Though the 48-year-old self-described “Christian nationalist” possesses a flair for extreme bombast equal to that of her political role model Trump, Greene’s assessment of her current standing within the Republican Party — owing to the devotion accorded her by the party’s MAGA base — would seem to be entirely accurate.
Over the past two years, Greene has gone from the far-right fringe of the G.O.P. ever closer to its establishment center without changing any of her own beliefs; if anything, she has continued to find more extreme ways to express them. When she entered electoral politics in 2019, she had spent much of her adult life as a co-owner, with her husband, of her family’s construction company. (Her husband, Perry Greene, recently filed for divorce.)
She threw herself into her first campaign, that May, with almost no strategic planning or political networking, and a social media history replete with hallucinatory conspiracy theories. When she switched to a more conservative district in the middle of the 2020 campaign and won, she was roundly dismissed as an unacceptable officeholder who could be contained, isolated and returned to sender in the next election. And yet in 2021, her first year in Congress, Greene raised $7.4 million in political donations, the fourth-highest among the 212 House Republicans, a feat made even more remarkable by the fact that the three who outraised Greene — McCarthy, the minority leader; Steve Scalise, the minority whip; and Dan Crenshaw of Texas — were beneficiaries of corporate PACs that have shunned Greene. (As Trump did during his candidacy, Greene maintains that it is in fact she who refuses all corporate donations.)

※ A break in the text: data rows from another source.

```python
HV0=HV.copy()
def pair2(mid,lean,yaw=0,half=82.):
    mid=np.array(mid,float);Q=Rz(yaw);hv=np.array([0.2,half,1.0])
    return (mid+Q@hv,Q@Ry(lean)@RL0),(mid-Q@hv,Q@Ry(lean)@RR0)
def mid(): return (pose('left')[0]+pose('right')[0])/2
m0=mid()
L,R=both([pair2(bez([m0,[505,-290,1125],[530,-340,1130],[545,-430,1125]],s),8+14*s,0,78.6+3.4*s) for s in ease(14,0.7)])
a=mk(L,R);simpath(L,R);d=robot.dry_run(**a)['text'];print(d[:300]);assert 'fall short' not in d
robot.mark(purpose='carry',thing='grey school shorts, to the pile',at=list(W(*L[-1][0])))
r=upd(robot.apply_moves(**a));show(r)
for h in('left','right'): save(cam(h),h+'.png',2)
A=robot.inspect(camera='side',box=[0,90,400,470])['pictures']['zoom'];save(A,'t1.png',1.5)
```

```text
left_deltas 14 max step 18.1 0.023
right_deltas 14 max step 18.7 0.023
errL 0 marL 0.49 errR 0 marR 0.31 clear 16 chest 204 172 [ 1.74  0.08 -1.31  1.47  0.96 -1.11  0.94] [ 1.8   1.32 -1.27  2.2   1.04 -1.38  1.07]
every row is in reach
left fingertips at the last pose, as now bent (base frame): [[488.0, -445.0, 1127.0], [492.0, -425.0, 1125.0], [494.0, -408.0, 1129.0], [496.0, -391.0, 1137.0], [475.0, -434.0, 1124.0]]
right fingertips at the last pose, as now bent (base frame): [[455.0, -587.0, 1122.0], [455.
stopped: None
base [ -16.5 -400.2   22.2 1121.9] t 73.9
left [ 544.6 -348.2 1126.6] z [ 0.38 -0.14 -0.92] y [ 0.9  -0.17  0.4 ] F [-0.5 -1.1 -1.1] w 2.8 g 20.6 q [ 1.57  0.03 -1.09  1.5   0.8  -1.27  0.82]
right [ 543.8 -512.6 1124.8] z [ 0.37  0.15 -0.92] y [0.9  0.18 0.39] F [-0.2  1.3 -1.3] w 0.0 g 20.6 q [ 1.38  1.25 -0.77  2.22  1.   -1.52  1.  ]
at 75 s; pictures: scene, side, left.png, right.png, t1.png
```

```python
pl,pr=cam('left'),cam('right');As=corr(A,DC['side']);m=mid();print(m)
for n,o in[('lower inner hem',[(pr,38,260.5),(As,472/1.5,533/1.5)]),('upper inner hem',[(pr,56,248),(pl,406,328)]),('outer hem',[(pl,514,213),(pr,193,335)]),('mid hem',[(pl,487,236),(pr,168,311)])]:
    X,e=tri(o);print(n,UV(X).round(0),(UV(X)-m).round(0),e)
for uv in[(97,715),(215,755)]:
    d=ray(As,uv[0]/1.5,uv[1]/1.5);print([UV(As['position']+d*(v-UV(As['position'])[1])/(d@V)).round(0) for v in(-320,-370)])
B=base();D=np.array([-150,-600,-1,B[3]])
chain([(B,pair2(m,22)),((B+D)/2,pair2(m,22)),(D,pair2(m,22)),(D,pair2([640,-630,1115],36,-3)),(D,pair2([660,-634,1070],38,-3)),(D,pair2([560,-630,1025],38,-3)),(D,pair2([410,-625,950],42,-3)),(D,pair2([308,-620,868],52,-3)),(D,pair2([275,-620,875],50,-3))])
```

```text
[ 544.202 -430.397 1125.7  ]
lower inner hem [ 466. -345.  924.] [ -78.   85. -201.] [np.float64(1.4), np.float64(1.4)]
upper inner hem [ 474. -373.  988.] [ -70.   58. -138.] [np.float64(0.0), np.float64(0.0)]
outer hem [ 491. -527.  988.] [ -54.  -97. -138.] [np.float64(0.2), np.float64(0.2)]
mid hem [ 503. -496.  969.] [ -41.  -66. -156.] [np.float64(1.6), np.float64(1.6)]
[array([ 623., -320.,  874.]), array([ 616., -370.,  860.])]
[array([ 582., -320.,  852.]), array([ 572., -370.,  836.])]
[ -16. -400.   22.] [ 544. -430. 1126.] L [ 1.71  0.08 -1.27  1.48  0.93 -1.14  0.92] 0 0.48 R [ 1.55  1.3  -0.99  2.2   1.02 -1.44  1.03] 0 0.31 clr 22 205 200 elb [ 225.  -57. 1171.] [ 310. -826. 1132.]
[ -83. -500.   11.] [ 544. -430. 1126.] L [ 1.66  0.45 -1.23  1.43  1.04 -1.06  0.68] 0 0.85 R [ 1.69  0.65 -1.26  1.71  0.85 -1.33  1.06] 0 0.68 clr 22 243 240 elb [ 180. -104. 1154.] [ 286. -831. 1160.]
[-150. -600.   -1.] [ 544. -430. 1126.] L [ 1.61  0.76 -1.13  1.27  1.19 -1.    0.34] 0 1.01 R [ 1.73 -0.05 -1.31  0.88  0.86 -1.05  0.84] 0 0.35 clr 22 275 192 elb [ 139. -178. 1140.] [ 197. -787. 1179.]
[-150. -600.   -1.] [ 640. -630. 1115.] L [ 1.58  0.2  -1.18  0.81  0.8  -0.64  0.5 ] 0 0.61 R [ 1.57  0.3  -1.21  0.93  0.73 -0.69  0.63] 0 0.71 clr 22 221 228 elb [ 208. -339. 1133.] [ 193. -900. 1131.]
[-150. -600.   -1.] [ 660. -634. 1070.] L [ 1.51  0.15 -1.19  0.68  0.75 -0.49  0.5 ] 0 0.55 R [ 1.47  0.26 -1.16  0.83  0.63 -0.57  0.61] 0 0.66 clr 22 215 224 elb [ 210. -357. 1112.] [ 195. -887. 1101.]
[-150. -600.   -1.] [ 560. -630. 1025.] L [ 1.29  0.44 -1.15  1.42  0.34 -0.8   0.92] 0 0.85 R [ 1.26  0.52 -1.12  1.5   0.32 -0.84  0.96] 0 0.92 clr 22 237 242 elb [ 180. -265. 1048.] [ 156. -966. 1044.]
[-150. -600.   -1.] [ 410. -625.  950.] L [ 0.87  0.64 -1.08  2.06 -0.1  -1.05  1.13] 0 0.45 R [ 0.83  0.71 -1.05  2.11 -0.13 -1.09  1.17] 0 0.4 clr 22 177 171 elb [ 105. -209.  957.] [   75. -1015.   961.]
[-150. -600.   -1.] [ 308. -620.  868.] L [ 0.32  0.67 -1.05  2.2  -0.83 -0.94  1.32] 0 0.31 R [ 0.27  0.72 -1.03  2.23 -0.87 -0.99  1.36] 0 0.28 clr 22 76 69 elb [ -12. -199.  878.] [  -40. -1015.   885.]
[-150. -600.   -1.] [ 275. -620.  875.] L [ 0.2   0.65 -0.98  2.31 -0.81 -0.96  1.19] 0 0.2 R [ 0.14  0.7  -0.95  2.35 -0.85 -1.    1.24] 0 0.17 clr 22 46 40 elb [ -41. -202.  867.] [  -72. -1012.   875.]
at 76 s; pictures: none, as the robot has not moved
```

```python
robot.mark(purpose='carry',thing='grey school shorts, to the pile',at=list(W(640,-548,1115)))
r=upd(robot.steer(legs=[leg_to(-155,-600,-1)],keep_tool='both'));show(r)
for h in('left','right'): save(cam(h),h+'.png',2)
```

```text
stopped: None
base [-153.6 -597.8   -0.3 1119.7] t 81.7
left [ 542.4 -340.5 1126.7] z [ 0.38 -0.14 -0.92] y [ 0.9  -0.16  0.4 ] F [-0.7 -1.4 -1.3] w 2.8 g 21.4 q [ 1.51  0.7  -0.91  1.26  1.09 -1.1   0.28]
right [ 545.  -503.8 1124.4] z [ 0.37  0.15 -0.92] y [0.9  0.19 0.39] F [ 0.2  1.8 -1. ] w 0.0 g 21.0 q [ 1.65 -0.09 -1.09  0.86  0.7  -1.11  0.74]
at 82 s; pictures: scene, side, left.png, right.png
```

In another measure of her influence within the national party, Greene’s endorsement and support have been eagerly sought by 2022 G.O.P. hopefuls like the Arizona gubernatorial nominee Kari Lake and the Ohio U.S. Senate candidate J.D. Vance. Within the House Republican conference, McCarthy has assiduously courted her support, inviting her to high-level policy meetings (such as a discussion about the National Defense Authorization Act, which sets Department of Defense policy for the year) and, according to someone with knowledge of their exchanges, offering to create a new leadership position for her.
McCarthy’s spokesman denies that the minority leader has made such an offer. When I asked Greene if the report was inaccurate, she smiled and said, “Not necessarily.” But then she added: “I don’t have to have a leadership position. I think I already have one, without having one.” [Continue reading…]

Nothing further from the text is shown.